Esa introducción incluye una breve autobiografía, en la que destaca el antifranquismo de su familia, un rasgo muy rentable en estos tiempos de cultivo de la memoria histórica, en la que casi nadie pierde ocasión de exhibir su activa lucha contra la dictadura del Generalísimo, pero cuya relación con la gastronomía constituye un misterio para muchos lectores. Después de recordar los libros cuya influencia reconoce, y los viajes gastronómicos que le ayudaron a formarse, desvela el objetivo del libro y aparece el enemigo declarado: Ferran Adrià y, en un segundo plano, su socio Juli Soler. Según Santamaría, las diferencias profesionales entre los dos cocineros surgieron a comienzos de los noventa, cuando sus restaurantes recibieron la segunda estrella Michelin. No aclara nada más salvo, quizás, en las páginas 56-57, en las que aboceta el tipo de cocinero en que él mismo se retrata: defensor de la armonía, enemigo de la mezcla o fusión de ingredientes sin lógica, y con una solvencia contrastada que lo aleja de la moda y del poder. El resto del libro se vertebra en torno a seis puntos incluidos en su libro La cocina de Santi Santamaría. La ética del gusto, que resumen los principios y propósitos inspiradores de su concepción gastronómica, y que serían: «cultural», «natural», «evolutiva», «social», «artística» y «universal». Lo primero, por la necesidad de aceptar la existencia de una historia cultural que nos condiciona; lo segundo, por el deber de rechazar sustancias químicas o artificiales ajenas al producto; lo tercero, de resultas del avance en el ejercicio de su profesión, que exige fomentar la síntesis y la sencillez como valores básicos de la cocina; ésta ha de ser social porque el cocinero no puede vivir de espaldas a las corrientes que desean una sociedad más justa y solidaria; tampoco le está permitido, por artística, dejarse seducir por falsas modernidades; y, por último, sin renunciar a influencias ajenas o productos foráneos, debe mantener siempre sus raíces locales.

Así enunciados, la inmensa mayoría de los cocineros y de los buenos gastrónomos estarían de acuerdo y la lectura de las más de doscientas páginas ofrecería información interesante y banalidades muy conocidas.
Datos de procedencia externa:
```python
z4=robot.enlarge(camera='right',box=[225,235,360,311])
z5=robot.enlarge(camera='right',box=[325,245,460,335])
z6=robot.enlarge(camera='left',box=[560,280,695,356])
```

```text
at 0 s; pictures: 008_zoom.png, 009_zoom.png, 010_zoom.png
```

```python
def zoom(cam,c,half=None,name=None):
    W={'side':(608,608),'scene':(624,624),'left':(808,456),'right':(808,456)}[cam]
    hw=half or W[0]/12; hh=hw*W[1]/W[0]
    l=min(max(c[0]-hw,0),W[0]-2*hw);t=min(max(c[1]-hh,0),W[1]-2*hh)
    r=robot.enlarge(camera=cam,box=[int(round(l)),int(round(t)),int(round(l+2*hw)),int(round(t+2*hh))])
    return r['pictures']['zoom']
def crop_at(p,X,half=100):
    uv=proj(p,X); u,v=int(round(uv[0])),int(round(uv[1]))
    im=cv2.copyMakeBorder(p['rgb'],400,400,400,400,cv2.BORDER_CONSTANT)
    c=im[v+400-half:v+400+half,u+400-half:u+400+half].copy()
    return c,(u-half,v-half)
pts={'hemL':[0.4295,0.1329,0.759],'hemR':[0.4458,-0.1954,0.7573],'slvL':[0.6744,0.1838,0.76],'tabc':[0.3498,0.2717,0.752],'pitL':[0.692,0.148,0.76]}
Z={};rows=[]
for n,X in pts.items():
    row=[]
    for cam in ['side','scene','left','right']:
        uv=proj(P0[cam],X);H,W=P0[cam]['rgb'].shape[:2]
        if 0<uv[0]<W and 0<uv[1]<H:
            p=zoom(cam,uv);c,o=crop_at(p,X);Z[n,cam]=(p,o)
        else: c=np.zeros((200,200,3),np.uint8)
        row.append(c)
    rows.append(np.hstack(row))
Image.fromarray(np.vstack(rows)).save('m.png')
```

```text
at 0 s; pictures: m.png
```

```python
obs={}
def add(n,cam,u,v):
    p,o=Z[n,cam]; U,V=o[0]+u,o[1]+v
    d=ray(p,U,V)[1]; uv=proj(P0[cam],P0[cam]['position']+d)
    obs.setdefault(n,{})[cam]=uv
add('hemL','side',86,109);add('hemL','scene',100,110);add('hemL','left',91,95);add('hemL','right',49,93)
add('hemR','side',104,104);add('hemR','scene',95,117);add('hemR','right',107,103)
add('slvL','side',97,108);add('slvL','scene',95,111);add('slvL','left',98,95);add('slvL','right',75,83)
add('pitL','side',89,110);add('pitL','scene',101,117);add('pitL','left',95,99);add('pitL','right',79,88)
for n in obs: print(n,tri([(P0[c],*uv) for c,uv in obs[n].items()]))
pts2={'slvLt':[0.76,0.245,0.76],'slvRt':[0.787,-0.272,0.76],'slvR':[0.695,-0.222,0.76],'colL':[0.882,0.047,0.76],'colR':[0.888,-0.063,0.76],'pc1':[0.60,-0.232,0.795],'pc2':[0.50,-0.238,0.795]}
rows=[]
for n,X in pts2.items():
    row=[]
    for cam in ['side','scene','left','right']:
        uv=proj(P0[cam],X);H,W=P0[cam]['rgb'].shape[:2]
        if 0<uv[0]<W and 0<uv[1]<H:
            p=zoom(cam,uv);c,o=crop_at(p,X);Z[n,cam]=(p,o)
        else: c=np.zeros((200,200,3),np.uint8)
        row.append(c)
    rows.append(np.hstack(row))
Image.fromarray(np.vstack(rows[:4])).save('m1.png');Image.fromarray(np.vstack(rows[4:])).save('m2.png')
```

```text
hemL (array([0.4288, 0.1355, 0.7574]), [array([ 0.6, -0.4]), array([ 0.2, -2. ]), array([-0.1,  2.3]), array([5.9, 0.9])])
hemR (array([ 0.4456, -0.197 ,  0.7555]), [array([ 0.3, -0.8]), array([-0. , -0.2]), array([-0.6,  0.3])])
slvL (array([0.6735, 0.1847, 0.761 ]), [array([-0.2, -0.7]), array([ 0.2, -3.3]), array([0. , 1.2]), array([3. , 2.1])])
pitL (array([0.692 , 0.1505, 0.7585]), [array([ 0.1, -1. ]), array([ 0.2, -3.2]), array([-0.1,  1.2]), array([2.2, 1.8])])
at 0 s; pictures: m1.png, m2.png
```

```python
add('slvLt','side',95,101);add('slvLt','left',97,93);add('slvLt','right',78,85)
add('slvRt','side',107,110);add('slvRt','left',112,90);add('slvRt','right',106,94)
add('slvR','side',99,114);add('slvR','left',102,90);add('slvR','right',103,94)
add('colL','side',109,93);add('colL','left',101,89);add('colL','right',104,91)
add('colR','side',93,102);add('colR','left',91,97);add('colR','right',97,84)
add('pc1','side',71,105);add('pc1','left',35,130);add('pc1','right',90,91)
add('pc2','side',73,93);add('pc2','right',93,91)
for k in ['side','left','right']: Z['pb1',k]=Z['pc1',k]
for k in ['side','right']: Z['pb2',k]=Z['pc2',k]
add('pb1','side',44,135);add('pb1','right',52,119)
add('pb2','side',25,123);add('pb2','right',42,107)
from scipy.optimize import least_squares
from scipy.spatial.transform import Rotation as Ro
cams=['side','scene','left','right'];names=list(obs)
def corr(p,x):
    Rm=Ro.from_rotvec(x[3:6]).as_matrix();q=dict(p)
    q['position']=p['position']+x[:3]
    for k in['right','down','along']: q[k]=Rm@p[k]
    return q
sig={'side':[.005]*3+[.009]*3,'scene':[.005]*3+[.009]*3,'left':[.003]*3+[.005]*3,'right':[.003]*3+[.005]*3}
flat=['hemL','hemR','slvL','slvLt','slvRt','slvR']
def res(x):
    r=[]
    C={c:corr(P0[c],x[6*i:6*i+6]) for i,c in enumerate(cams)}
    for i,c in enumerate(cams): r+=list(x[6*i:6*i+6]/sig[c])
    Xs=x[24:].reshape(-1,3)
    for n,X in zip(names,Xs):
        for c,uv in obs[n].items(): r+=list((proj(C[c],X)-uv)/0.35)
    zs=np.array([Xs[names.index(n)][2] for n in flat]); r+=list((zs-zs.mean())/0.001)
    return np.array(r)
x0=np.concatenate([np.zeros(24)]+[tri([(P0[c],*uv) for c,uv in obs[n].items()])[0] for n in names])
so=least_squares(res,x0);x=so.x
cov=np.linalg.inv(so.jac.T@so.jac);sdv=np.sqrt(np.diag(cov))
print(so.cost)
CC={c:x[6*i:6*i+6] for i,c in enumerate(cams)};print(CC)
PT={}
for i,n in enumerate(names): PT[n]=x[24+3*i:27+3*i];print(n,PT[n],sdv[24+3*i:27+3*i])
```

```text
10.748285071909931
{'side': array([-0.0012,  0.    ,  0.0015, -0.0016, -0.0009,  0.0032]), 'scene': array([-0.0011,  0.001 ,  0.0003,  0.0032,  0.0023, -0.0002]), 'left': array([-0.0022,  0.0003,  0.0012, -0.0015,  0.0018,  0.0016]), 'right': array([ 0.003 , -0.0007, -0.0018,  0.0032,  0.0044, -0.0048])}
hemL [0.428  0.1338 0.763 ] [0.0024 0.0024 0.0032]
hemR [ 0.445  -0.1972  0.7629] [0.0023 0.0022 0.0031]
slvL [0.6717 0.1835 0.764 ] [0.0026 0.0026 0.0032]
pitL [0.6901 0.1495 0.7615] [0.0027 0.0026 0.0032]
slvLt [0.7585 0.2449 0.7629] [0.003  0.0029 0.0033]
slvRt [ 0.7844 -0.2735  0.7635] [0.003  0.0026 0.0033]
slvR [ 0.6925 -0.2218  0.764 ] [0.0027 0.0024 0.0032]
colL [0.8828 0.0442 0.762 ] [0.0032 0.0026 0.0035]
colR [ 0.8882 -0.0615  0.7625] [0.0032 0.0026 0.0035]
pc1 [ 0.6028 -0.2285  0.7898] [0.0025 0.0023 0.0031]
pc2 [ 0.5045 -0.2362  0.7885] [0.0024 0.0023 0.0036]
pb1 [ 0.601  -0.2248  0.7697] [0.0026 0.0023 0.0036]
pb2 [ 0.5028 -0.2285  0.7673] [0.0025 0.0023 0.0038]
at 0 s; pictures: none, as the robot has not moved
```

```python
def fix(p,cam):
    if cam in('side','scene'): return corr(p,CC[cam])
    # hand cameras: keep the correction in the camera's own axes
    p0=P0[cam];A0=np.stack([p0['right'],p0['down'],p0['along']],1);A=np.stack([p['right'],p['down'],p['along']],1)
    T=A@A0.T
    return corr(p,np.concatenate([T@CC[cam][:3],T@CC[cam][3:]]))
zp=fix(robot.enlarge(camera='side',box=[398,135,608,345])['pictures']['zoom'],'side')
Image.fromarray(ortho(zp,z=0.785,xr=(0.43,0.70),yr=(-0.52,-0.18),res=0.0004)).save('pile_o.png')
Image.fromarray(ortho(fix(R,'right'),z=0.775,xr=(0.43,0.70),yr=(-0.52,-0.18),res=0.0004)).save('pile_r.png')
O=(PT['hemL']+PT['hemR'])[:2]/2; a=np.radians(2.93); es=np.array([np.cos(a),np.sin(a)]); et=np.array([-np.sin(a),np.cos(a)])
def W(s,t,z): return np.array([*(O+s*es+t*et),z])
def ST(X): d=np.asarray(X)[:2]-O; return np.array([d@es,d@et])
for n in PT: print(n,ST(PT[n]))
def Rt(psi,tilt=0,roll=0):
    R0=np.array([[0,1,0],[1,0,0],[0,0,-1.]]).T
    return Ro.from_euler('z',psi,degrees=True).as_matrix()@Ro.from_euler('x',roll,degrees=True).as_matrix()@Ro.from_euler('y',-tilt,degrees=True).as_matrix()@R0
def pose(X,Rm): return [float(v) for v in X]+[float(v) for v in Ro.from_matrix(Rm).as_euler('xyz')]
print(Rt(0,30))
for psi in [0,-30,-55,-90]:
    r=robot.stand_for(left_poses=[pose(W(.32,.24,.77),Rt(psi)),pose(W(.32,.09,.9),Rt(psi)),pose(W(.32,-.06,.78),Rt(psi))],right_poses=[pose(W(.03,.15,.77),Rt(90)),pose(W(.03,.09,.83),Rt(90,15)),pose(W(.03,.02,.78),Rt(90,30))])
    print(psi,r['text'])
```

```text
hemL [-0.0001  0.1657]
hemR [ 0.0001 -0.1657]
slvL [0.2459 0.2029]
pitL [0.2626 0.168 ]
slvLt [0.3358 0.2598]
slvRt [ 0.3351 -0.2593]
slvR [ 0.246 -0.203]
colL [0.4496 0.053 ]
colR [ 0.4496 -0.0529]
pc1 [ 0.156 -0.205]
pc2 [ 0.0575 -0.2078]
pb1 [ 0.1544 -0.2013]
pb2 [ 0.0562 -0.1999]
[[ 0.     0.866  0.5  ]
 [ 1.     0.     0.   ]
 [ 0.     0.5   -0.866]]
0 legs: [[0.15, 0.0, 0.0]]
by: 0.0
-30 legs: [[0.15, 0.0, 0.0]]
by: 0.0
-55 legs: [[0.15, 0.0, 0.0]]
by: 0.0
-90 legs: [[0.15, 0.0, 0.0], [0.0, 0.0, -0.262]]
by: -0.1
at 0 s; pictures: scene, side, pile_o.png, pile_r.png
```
Pero lo cierto es que hay en ellas rasgos reveladores de fines bastante diferentes. Santamaría tiene una tendencia al género epistolar que acaso provenga de considerarse el moderno san Pablo de la gastronomía española, que con sus «epístolas» marca directrices, fustiga desviaciones heréticas y ataca a heterodoxos más o menos peligrosos. Y todo ello le hace incurrir en contradicciones: es al tiempo un practicante de la humildad («cocinar es un acto de humildad» [p. 133]), pero soporta mal la crítica, y a sus profesionales les envía otra epístola en la que utiliza una técnica muy suya, pues después de adjetivar a uno de ellos como «figura señera» (p. 210) lo descalifica porque comparte mesa y mantel con muchos cocineros, cerrando la cuestión con unas reflexiones en las cuales pretende distinguir entre «crítica culinaria» y «difamación». ¡Naturalmente, nada que objetar a la todopoderosa Guía Michelin!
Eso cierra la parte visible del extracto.